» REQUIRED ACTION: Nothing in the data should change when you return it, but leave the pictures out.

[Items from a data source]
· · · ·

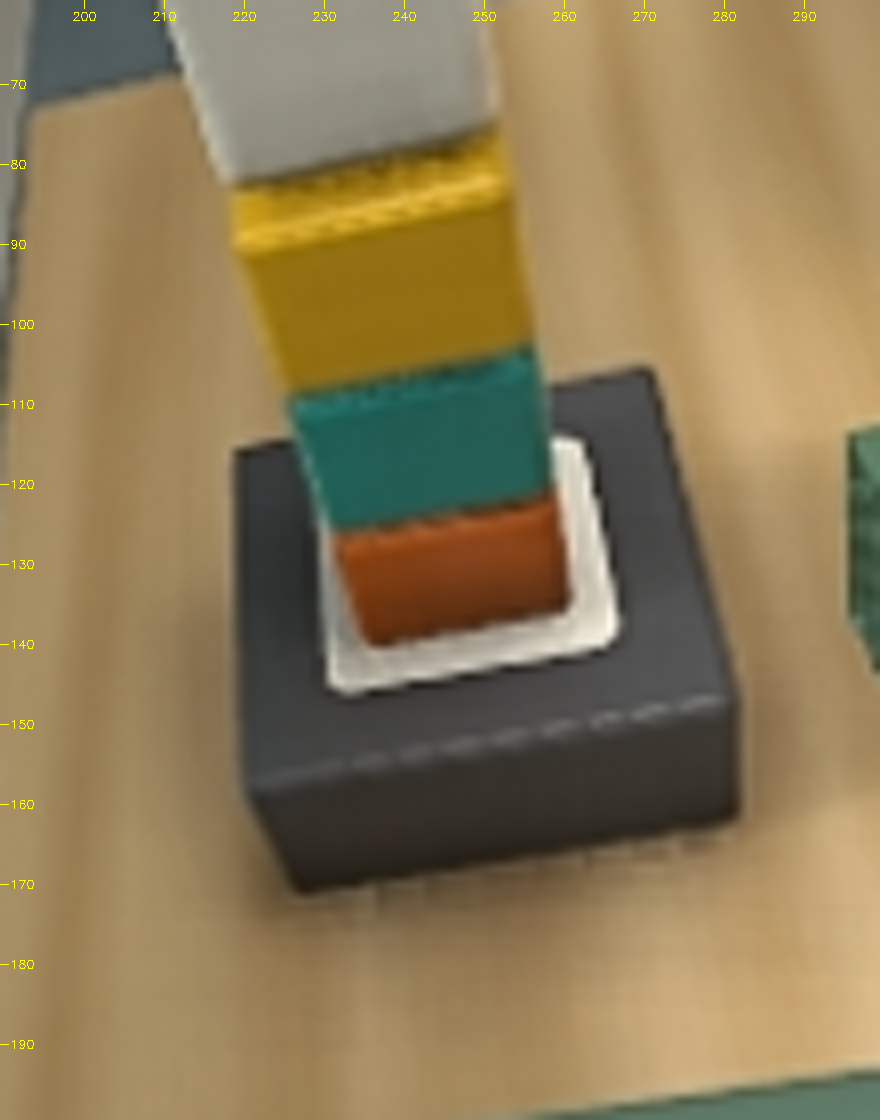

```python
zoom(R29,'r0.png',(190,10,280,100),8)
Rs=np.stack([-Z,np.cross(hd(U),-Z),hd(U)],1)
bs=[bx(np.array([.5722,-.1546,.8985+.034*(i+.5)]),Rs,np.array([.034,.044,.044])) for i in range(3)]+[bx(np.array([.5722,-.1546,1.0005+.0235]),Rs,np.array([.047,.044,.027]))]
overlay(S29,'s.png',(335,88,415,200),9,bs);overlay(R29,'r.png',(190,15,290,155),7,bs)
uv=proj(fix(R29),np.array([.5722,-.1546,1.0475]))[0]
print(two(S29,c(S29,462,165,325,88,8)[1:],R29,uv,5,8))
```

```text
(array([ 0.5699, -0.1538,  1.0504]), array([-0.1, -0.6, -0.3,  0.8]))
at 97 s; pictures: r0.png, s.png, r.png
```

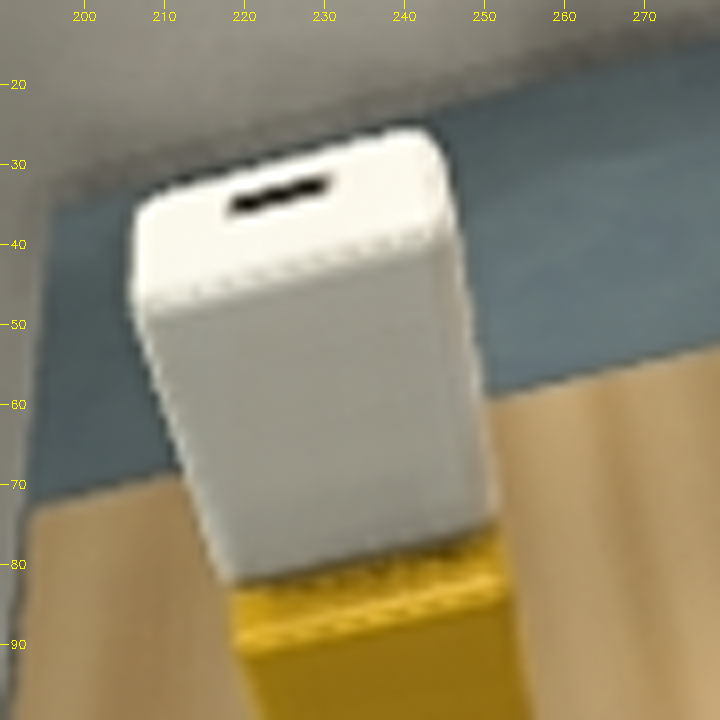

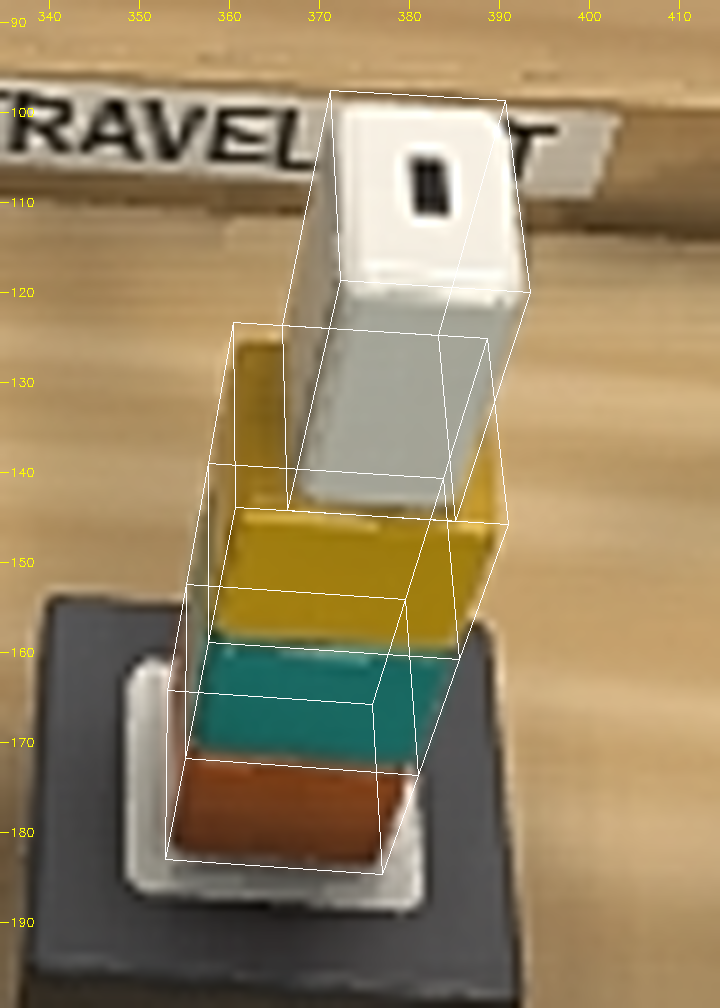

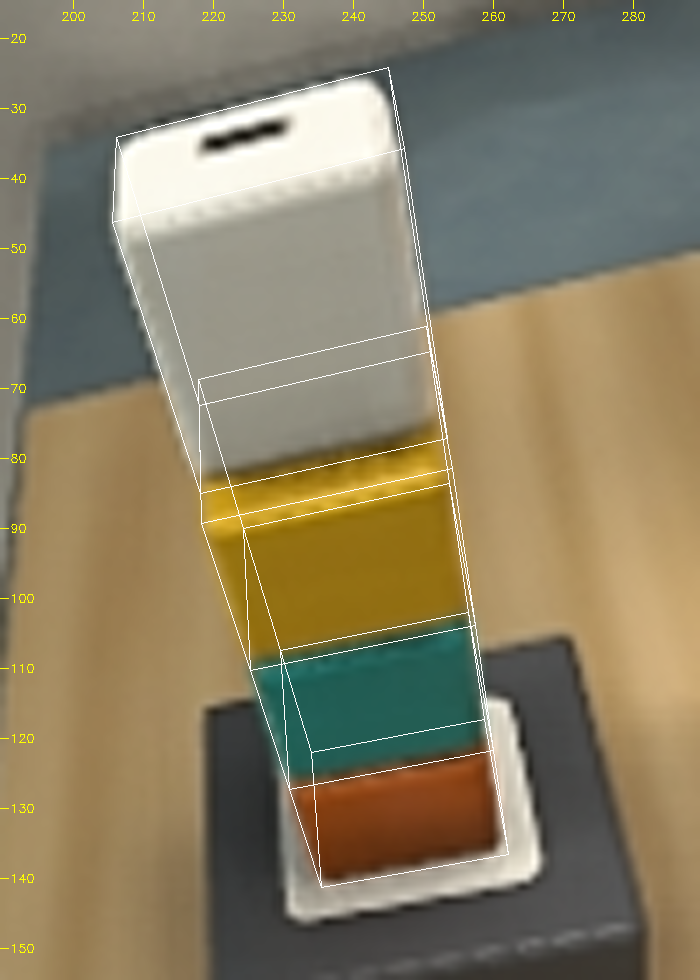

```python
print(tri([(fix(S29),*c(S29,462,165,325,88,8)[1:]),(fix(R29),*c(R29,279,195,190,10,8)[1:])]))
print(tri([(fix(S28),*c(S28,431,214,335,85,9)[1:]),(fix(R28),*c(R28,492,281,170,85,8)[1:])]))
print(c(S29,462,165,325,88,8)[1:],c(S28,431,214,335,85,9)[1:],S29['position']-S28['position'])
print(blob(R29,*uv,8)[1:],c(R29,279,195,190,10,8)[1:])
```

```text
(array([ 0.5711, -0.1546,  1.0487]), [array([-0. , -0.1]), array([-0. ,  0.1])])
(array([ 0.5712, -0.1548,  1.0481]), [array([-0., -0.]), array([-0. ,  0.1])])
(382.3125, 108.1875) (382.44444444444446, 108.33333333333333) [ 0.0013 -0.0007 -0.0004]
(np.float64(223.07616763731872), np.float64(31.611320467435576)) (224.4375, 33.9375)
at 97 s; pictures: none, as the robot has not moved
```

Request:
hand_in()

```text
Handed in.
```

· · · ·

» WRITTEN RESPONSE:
```python
zoom(R29,'r0.png',(190,10,280,100),8)
Rs=np.stack([-Z,np.cross(hd(U),-Z),hd(U)],1)
bs=[bx(np.array([.5722,-.1546,.8985+.034*(i+.5)]),Rs,np.array([.034,.044,.044])) for i in range(3)]+[bx(np.array([.5722,-.1546,1.0005+.0235]),Rs,np.array([.047,.044,.027]))]
overlay(S29,'s.png',(335,88,415,200),9,bs);overlay(R29,'r.png',(190,15,290,155),7,bs)
uv=proj(fix(R29),np.array([.5722,-.1546,1.0475]))[0]
print(two(S29,c(S29,462,165,325,88,8)[1:],R29,uv,5,8))
```

```text
(array([ 0.5699, -0.1538,  1.0504]), array([-0.1, -0.6, -0.3,  0.8]))
at 97 s; pictures: r0.png, s.png, r.png
```




```python
print(tri([(fix(S29),*c(S29,462,165,325,88,8)[1:]),(fix(R29),*c(R29,279,195,190,10,8)[1:])]))
print(tri([(fix(S28),*c(S28,431,214,335,85,9)[1:]),(fix(R28),*c(R28,492,281,170,85,8)[1:])]))
print(c(S29,462,165,325,88,8)[1:],c(S28,431,214,335,85,9)[1:],S29['position']-S28['position'])
print(blob(R29,*uv,8)[1:],c(R29,279,195,190,10,8)[1:])
```

```text
(array([ 0.5711, -0.1546,  1.0487]), [array([-0. , -0.1]), array([-0. ,  0.1])])
(array([ 0.5712, -0.1548,  1.0481]), [array([-0., -0.]), array([-0. ,  0.1])])
(382.3125, 108.1875) (382.44444444444446, 108.33333333333333) [ 0.0013 -0.0007 -0.0004]
(np.float64(223.07616763731872), np.float64(31.611320467435576)) (224.4375, 33.9375)
at 97 s; pictures: none, as the robot has not moved
```

Request:
hand_in()

```text
Handed in.
```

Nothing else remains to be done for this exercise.